What are the names of some fragrant orchids?

guanabanaboy(10b So. Cal.)January 1, 2013

The following list of fragrant orchids was submitted to the GardenWeb Fragrant Plants Forum by Jim Shy in August 2004.

Fragrant Orchid List

A list of all fragrant orchid species and hybrids would be gigantic, and would always be growing as new hybrids are registered practically every week. In response to some requests, this list has been created as a definitely-not-complete list of orchids that are:

1. Fragrant in a pleasing sense (bulbophyllum fans, youll have to look elsewhere!)

  1. Not impossible to find at nurseries, orchid shows, and on the web
  2. Are generally considered to be easy to grow in the home, average greenhouse, or outdoors for those living in Zones 9-10

Ive given brief notes about fragrance (faint, strong, day or night), where I can, but for more info, youll have to consult some orchid books or ask on the Orchid Forum

Here goes!

Species and hybrid orchids:

Aerangis: most species are miniature and evening fragrant, biloba, citrata, modesta, mystacidii, somalensis are considered easy, most do better mounted.

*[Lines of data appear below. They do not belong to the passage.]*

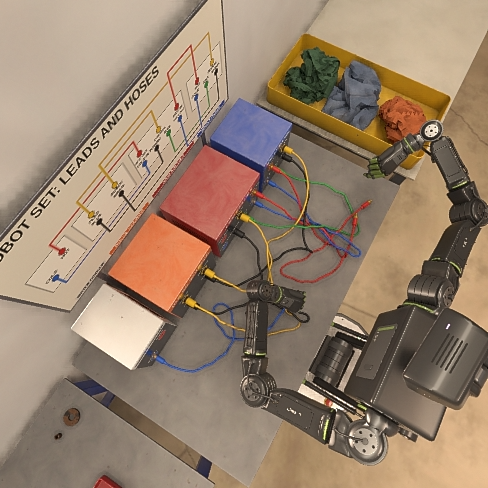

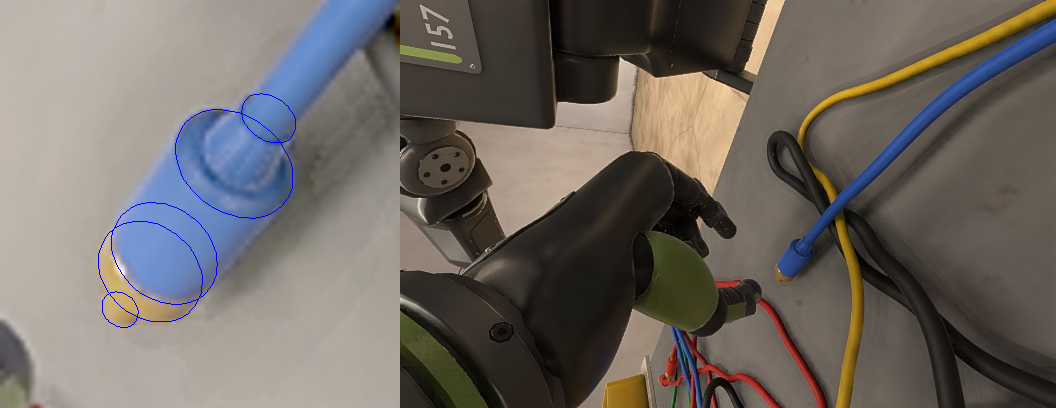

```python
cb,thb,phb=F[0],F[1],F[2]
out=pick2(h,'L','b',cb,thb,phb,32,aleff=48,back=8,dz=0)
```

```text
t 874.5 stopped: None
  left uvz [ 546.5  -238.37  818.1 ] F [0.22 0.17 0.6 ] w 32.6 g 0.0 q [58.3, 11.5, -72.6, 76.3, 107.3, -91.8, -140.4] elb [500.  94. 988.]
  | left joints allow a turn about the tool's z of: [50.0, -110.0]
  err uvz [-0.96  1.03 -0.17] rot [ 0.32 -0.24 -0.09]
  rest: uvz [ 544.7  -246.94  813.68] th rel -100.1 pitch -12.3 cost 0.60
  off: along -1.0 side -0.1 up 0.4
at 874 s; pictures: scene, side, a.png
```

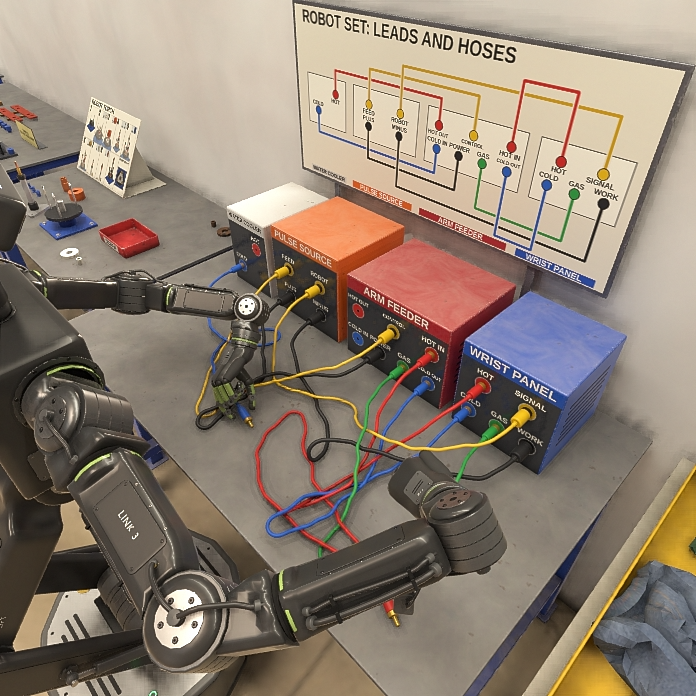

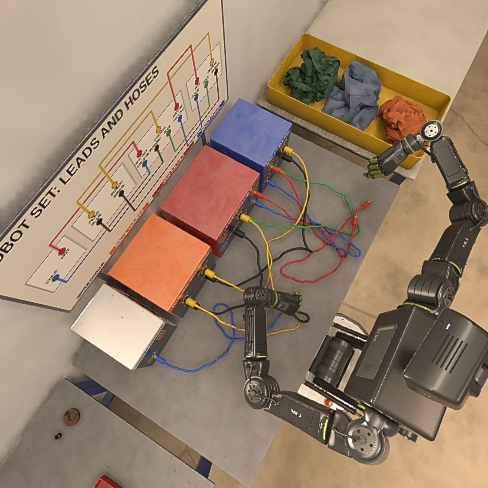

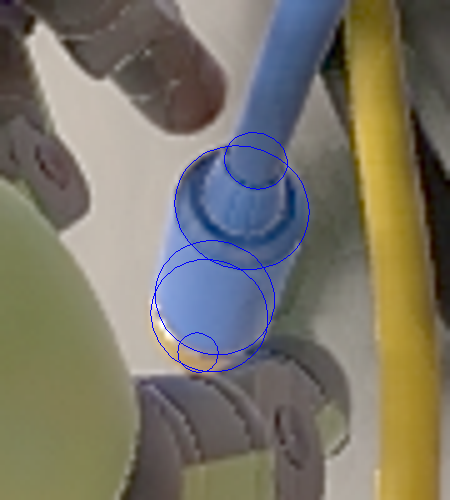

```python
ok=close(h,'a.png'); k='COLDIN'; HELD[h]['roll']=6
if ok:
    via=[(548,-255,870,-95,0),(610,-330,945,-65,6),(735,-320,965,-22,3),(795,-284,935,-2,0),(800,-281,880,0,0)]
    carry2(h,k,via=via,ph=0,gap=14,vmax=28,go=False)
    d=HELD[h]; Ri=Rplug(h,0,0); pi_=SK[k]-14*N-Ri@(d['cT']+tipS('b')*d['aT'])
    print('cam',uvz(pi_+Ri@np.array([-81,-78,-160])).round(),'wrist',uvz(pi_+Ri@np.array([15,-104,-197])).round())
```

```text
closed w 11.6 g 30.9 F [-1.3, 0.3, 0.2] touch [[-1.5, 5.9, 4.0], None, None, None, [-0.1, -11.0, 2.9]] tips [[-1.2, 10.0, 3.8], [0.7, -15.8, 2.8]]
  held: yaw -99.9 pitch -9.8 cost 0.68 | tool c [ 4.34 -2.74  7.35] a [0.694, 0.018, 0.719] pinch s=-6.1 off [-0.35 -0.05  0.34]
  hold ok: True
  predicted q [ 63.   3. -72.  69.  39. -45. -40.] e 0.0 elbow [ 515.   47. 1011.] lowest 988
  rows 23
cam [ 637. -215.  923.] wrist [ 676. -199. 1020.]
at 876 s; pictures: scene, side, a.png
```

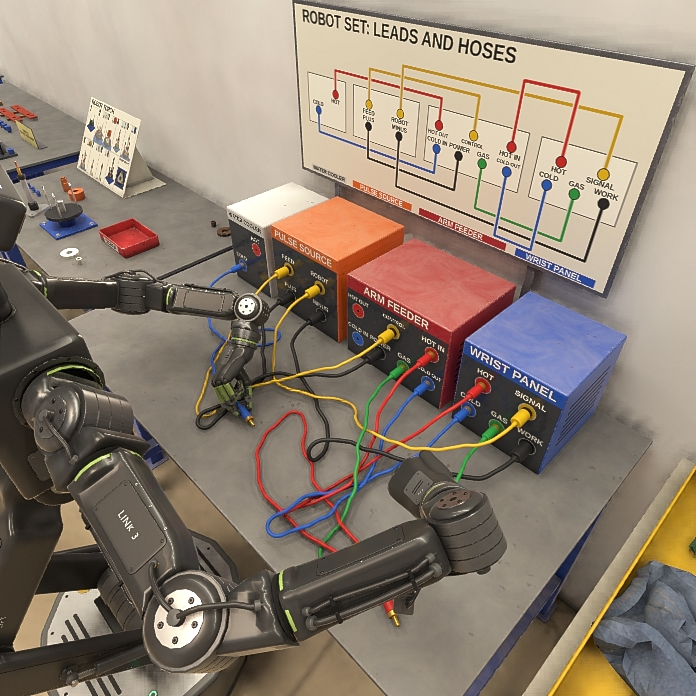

Aeranthes: a few species are fragrant.

Aerides: most are very fragrant, tall, lanky growth and roots.

Ancistrochilum rothschildianum: mini, deciduous in winter.

Angraecum: most are night fragrant, some are large and highly scented.

Brassavola: most are very night-scented, including the well-known Brassavola nodosa, or "lady of the night" orchid.

Brassia: Huge, spiderlike flowers.

Brassidium: popular, scented brassia hybrids.

Brassocattleyas: crosses between brassavola and cattleya, many are scented, some are intensely scented.

Brassolaocattleyas: Crosses of three different genuses, many are scented.

Bulbophyllum: ambrosia, laxiflorum and odoratissimum are a few small, well-scented species in a group of often foul-smelling orchids.

Catasetum: large, deciduous orchids that bear male or female flowers. Several species are fragrant, including callosum, pileatum and tenebrosum, many well-known hybrids with other genuses are likewise fragrant.

Cattleya: The classic orchid, the most fragrant species are said to be bicolor, dowiana, iricolor, labiata, maxima, mossiae, schilleriana, and warscewiczii Literally thousands of hybrids, many are scented, some intensely so look for ones with scented species in their background, or ask for the most fragrant ones.

Clowesia: plants lose leaves in the winter, most species and hybrids are scented.

Cochleanthes amazonica, aromatica, discolor: small, must be kept warm and moist.

Coelogyne: many species are scented, some grow quite large. Popular species include cristata, cummingii, dayana, mooreana, ochracea, pandurata.

Cychnoches: large, deciduous orchids, spectacular blooms. Scented species include chlorochilum, warscewiczianum .

Cymbidium: The fragrance of certain asian species chinensis, ensifolium and kanran have been written about for thousands of years. Some mini fragrant hybrids have been developed, which may be easier for beginners.